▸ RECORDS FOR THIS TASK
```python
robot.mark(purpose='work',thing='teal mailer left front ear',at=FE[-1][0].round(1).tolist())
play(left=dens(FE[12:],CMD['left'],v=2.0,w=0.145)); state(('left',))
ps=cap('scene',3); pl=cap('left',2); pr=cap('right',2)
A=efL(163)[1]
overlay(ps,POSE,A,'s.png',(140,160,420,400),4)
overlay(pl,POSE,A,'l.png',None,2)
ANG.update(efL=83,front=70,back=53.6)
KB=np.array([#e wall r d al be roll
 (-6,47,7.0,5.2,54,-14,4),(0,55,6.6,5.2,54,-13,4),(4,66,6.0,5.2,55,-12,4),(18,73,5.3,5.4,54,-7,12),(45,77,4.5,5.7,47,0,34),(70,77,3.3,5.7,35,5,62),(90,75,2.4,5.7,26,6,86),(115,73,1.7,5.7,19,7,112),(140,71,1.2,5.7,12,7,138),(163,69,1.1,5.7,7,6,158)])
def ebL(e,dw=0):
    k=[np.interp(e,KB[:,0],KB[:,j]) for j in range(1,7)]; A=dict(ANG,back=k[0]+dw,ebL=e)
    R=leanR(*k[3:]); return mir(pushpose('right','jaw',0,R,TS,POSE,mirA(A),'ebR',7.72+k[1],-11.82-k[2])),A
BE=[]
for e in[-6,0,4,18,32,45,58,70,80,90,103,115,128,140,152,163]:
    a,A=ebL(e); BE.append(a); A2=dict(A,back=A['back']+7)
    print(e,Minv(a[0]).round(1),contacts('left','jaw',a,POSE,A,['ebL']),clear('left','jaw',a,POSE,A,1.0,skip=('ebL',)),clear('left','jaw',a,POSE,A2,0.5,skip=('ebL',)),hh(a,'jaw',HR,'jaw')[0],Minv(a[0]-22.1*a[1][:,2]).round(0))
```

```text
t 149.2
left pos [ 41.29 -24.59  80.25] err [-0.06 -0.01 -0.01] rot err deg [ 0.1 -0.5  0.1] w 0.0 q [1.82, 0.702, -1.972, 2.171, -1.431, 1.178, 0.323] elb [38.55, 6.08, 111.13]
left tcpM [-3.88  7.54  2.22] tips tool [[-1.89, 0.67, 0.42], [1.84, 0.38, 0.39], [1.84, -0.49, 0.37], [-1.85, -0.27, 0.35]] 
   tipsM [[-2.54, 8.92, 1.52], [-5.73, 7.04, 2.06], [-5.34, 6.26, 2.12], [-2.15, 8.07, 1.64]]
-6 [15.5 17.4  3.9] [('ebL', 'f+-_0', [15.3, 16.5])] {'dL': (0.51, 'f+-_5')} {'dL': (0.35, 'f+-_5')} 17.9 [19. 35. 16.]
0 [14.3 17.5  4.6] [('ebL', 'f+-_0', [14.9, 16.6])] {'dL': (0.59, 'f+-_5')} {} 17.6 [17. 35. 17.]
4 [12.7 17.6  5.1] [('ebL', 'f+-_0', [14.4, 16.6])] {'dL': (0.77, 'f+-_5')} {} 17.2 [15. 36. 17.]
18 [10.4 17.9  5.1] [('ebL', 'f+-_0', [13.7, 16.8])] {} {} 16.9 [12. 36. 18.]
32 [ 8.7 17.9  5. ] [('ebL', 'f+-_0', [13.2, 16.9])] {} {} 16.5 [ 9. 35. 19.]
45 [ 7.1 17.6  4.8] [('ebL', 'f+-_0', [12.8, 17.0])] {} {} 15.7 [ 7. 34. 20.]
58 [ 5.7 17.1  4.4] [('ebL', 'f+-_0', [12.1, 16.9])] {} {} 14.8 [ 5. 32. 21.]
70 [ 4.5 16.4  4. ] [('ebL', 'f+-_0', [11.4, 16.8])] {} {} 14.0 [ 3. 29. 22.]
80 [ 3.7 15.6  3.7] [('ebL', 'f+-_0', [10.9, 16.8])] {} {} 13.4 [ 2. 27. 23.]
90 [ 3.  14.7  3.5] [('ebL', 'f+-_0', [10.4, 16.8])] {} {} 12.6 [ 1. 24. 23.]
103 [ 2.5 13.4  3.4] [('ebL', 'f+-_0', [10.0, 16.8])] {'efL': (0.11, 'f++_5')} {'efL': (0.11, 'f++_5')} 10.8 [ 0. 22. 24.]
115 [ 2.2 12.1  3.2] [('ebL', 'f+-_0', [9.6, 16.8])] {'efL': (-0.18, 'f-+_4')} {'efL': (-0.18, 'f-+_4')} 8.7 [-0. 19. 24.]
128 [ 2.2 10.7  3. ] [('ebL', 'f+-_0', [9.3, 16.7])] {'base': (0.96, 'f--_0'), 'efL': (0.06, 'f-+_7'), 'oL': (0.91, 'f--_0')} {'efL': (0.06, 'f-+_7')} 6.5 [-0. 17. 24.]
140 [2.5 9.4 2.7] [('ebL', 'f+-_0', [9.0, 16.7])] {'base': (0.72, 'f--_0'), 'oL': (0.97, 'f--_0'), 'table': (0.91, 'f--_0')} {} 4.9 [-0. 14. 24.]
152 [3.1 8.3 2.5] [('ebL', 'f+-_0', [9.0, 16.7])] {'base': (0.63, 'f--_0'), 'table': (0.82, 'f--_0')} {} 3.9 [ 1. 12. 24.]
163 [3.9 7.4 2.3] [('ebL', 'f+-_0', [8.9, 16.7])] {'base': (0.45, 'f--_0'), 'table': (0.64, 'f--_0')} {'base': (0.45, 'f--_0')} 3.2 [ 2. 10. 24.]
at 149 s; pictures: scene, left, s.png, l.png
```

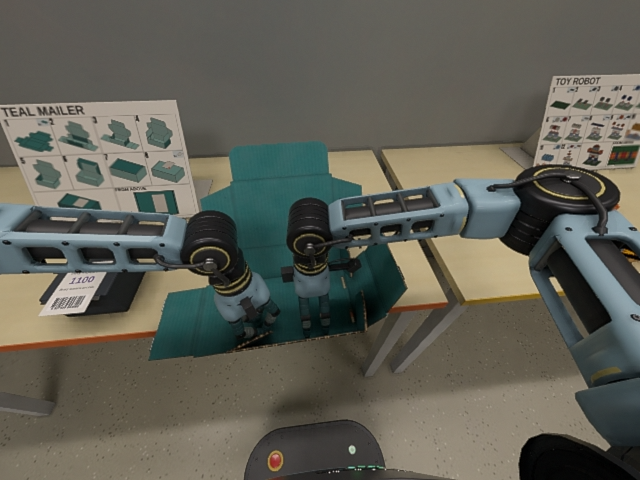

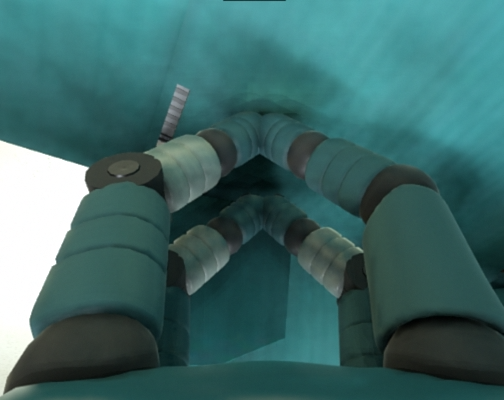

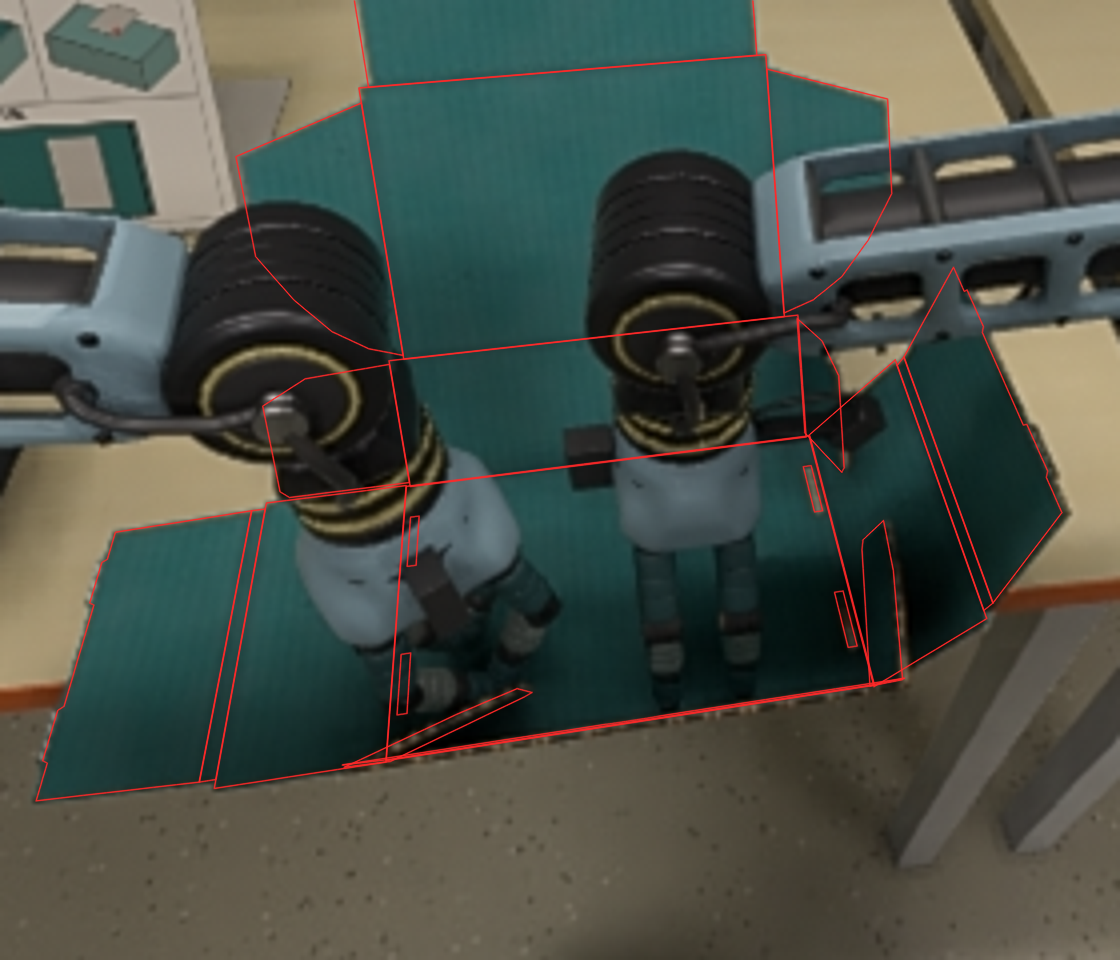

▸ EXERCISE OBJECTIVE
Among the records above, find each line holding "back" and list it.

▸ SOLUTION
ANG.update(efL=83,front=70,back=53.6)
    k=[np.interp(e,KB[:,0],KB[:,j]) for j in range(1,7)]; A=dict(ANG,back=k[0]+dw,ebL=e)
    a,A=ebL(e); BE.append(a); A2=dict(A,back=A['back']+7)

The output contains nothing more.